Why isn’t the TPP1000 (Tektronix Passive Probe 1GHz) compatible with my scope?
Short answer is that if your scope doesn’t have the notched key that allows the probe to connect, then the TPP probe requires a different termination resistance than what your scope can provide.
Long answer is that traditionally, passive probes (industry standard) require a scope to have 1 megaohm termination. If you’re unfamiliar with what a termination resistor is; the scope’s termination is a resistor internal to the scope where the ADC (Analog-to-Digital Converter) samples the analog signal.
A passive probe that has specifications indicating 10MΩ Input Impedance and 10X attenuation means that the device being probed will view 10 megaohms loading and the signal that reaches the scope will be attenuated (amplitude shrunk) by a factor of 10.
The scopes ADC measures the signal across the 1 megaohm resistor connected to the scopes ground. The probe has 9 megaohm resistance at the head of the probe.
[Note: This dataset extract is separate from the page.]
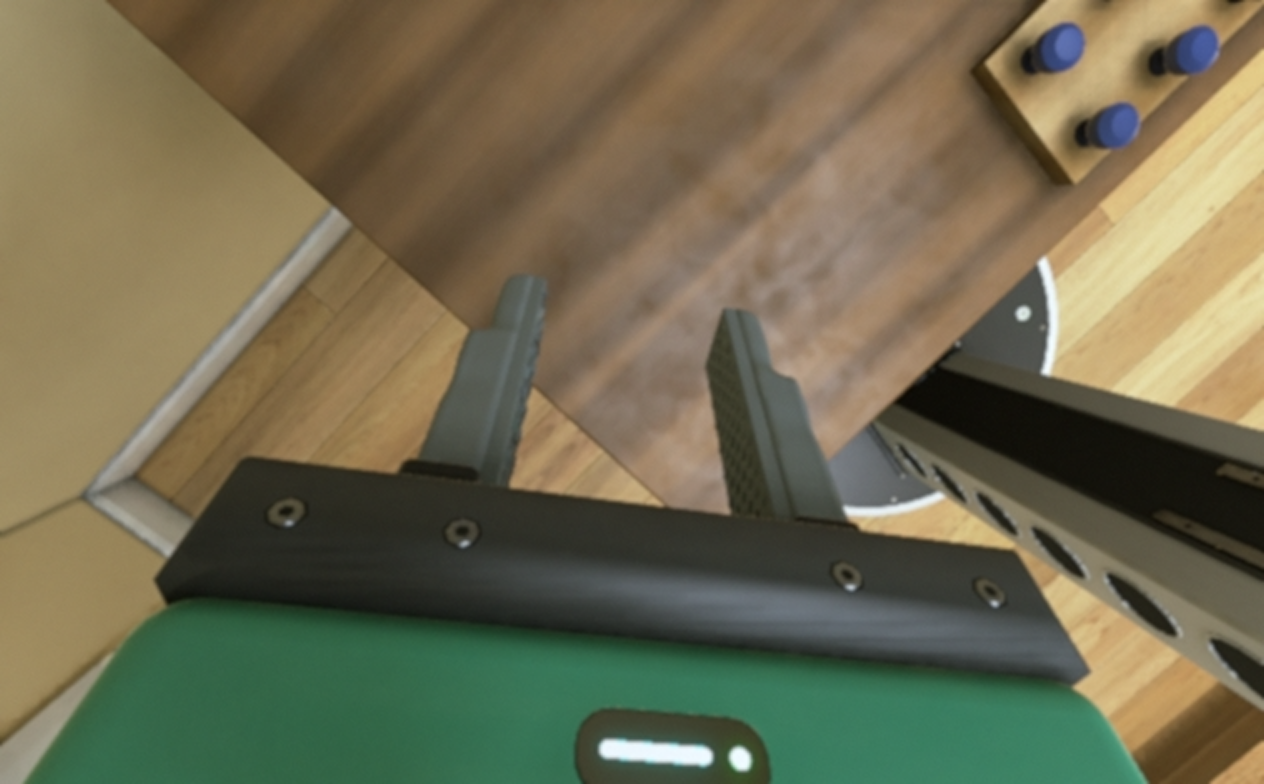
This creates a voltage divider network where the voltage at the 1 megaohm termination resistance is 1/10 the voltage measured at the probe head.
The TPP1000 probe has 9.75 Megaohms resistance at the tip. If the total impedance is 10 megaohms, that means the scope must have 250k Ohm impedance. A voltage divider of 10 megaohm with 250k Ohm resistance in the scope would give 40 times attenuation and not 10 as the datasheet defines.
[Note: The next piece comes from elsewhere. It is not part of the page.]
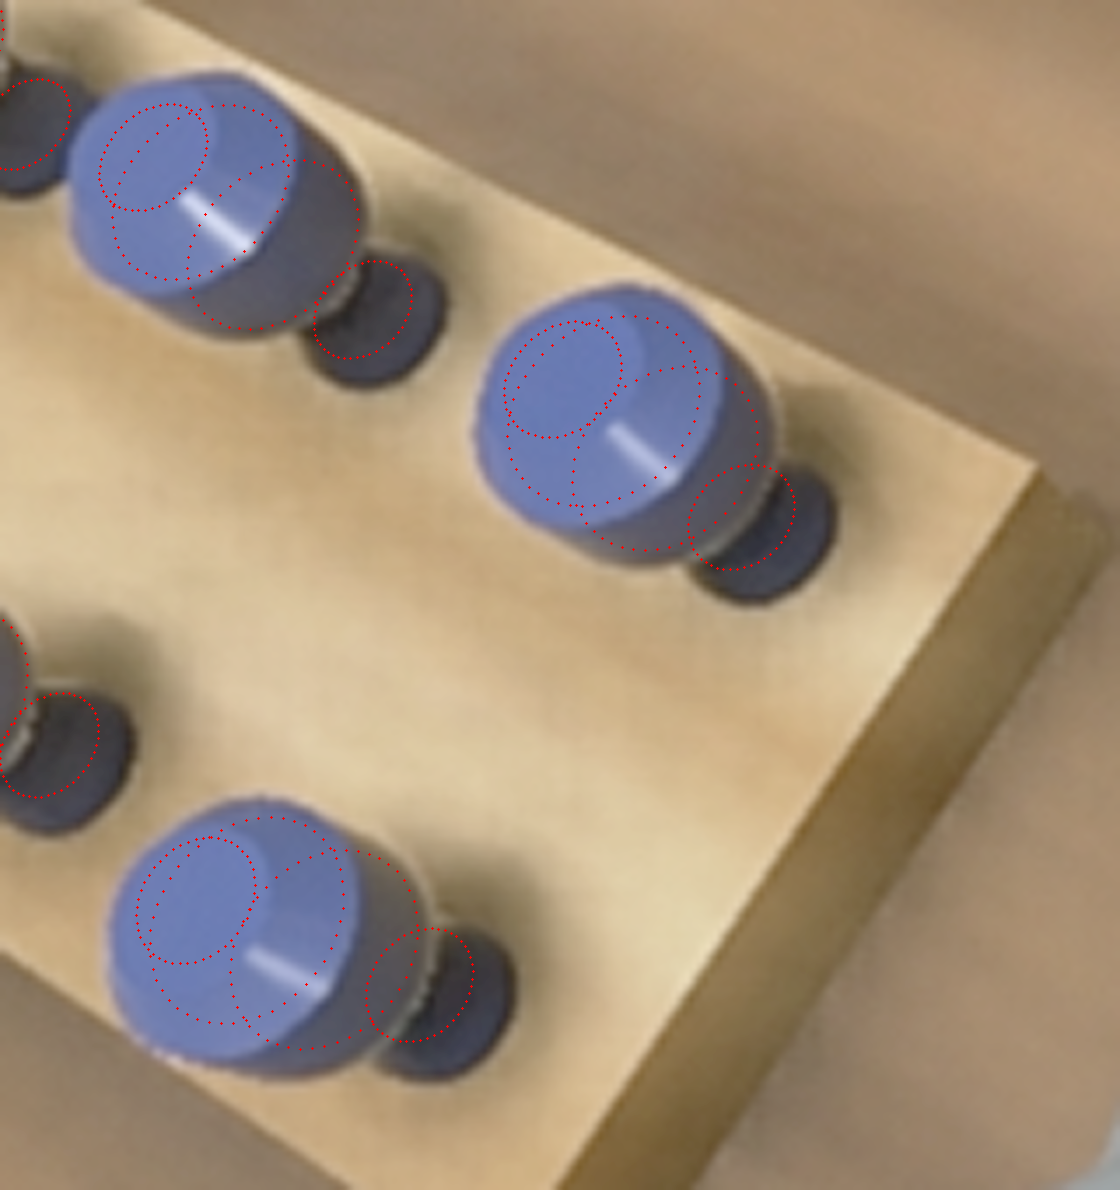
Tektronix modern oscilloscopes use a more sophisticated system. The input ASIC on the front end of today’s scopes have a trans-impedance amplifier (TIA) designed around a 1 megaohm expected input impedance. If the total resistance is 10 megaohm from the probe and scope combined, that will decrease the current to the ASIC 10 times more than the 1 megaohm expected impedance; hence is a 10:1 attenuation. Likewise, a TPP0502 with a net probe-tip input resistance of 2MΩ is a “2X” attenuating probe.